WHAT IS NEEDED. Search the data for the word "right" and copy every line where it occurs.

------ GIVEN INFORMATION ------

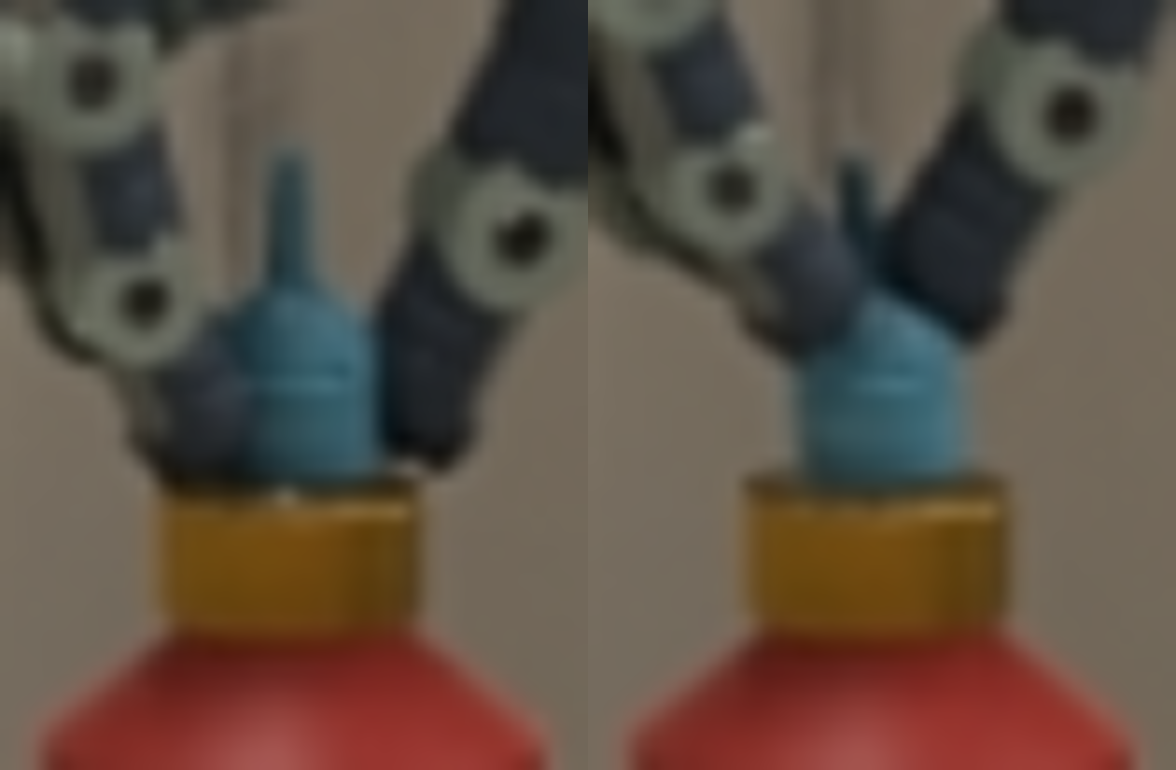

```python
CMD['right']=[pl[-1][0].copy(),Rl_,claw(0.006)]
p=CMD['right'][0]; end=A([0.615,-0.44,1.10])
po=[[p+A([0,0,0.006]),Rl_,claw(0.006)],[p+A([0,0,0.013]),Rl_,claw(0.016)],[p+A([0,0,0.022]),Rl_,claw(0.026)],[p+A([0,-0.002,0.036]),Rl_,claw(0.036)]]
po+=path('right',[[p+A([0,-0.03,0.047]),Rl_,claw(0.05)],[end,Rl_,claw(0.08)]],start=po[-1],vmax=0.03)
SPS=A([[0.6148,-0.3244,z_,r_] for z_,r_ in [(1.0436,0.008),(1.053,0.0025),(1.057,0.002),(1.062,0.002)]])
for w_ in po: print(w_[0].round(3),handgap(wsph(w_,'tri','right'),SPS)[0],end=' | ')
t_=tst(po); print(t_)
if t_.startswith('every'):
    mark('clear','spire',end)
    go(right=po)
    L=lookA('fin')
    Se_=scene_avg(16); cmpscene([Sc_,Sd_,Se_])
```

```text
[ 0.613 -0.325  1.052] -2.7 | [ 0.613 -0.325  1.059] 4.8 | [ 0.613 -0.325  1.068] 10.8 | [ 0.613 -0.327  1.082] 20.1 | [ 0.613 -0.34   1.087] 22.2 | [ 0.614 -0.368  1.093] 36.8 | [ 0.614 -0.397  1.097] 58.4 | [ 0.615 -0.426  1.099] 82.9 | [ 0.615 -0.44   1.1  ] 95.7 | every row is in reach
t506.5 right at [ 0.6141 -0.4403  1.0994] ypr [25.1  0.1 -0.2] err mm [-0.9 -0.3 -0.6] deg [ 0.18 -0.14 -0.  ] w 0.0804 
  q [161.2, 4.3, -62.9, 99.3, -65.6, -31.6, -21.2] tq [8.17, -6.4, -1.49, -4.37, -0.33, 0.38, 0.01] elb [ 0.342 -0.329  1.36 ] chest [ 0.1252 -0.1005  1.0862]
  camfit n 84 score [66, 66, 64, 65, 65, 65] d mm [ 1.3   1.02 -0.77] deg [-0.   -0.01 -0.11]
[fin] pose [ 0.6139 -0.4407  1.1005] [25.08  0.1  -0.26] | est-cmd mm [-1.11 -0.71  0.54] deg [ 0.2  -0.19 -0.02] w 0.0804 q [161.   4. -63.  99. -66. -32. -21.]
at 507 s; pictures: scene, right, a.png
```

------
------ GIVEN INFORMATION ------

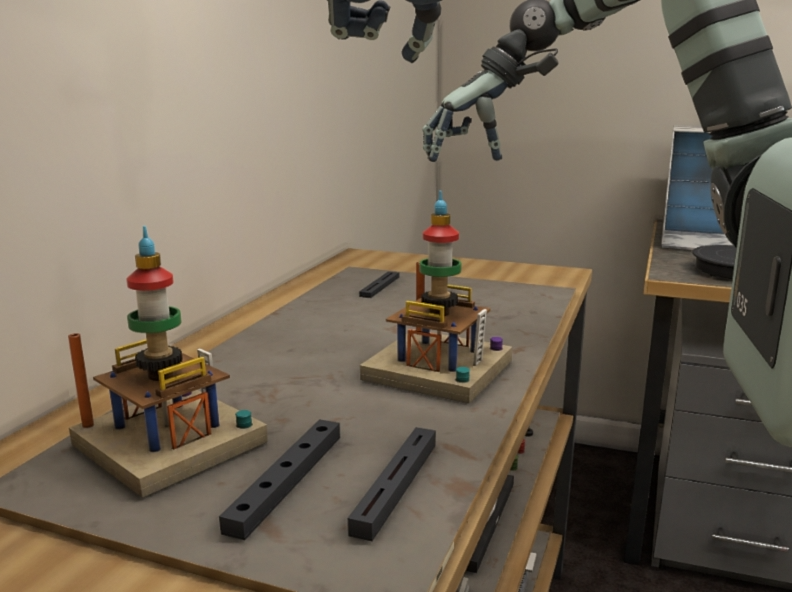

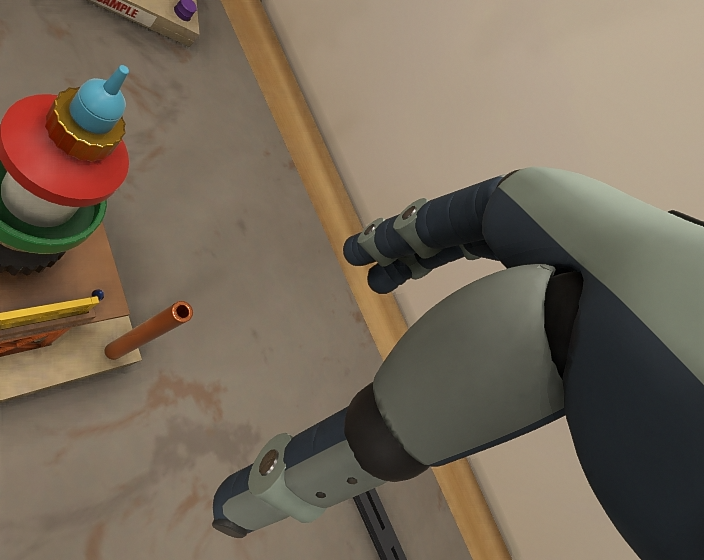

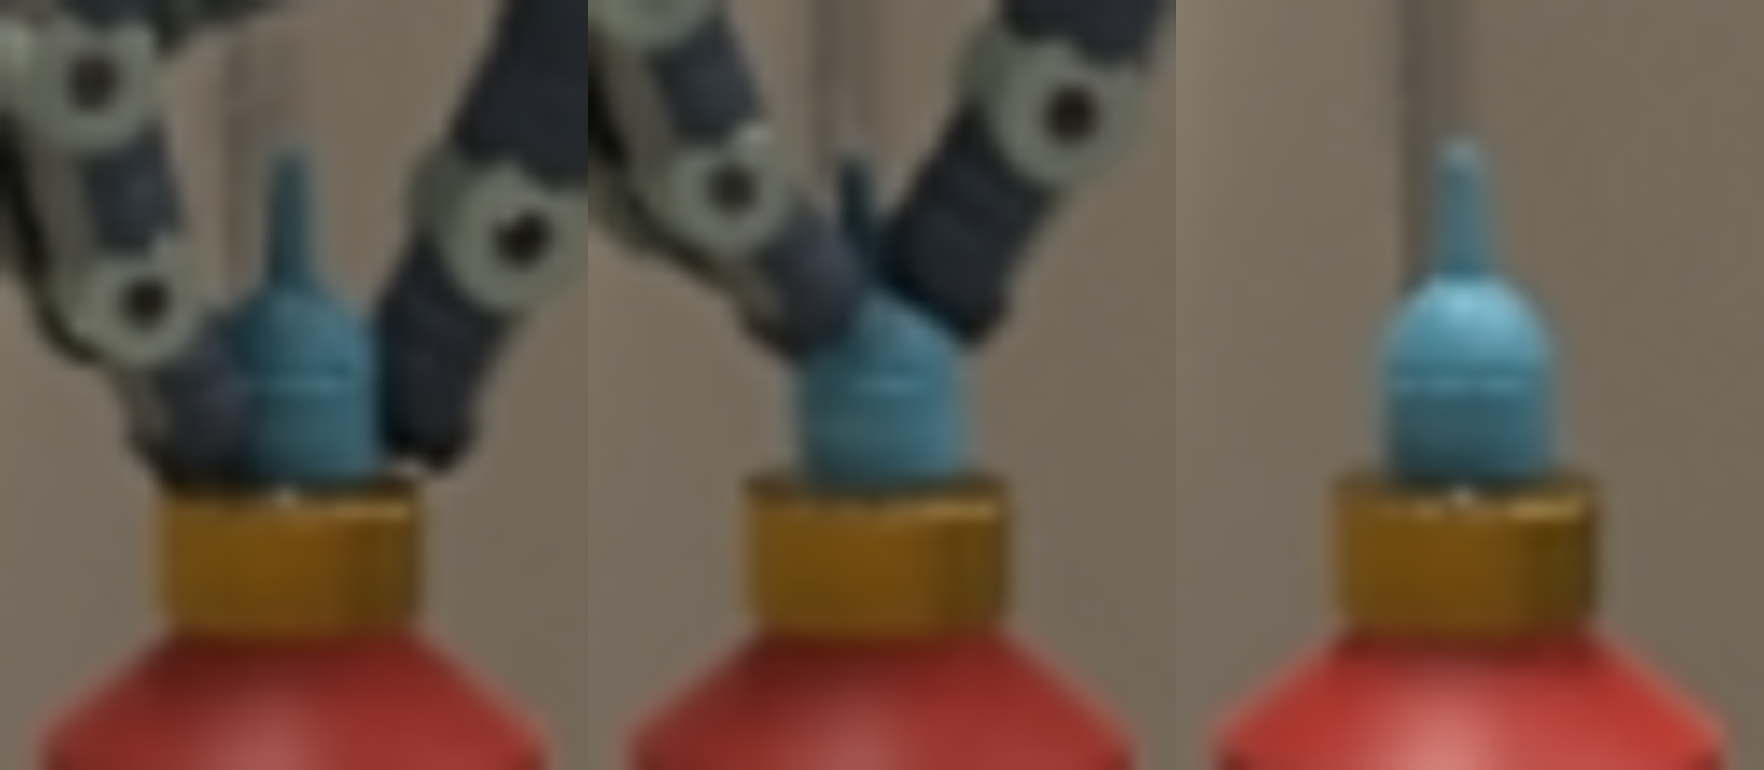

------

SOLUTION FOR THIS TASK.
CMD['right']=[pl[-1][0].copy(),Rl_,claw(0.006)]
p=CMD['right'][0]; end=A([0.615,-0.44,1.10])
po+=path('right',[[p+A([0,-0.03,0.047]),Rl_,claw(0.05)],[end,Rl_,claw(0.08)]],start=po[-1],vmax=0.03)
for w_ in po: print(w_[0].round(3),handgap(wsph(w_,'tri','right'),SPS)[0],end=' | ')
    go(right=po)
t506.5 right at [ 0.6141 -0.4403  1.0994] ypr [25.1  0.1 -0.2] err mm [-0.9 -0.3 -0.6] deg [ 0.18 -0.14 -0.  ] w 0.0804 
at 507 s; pictures: scene, right, a.png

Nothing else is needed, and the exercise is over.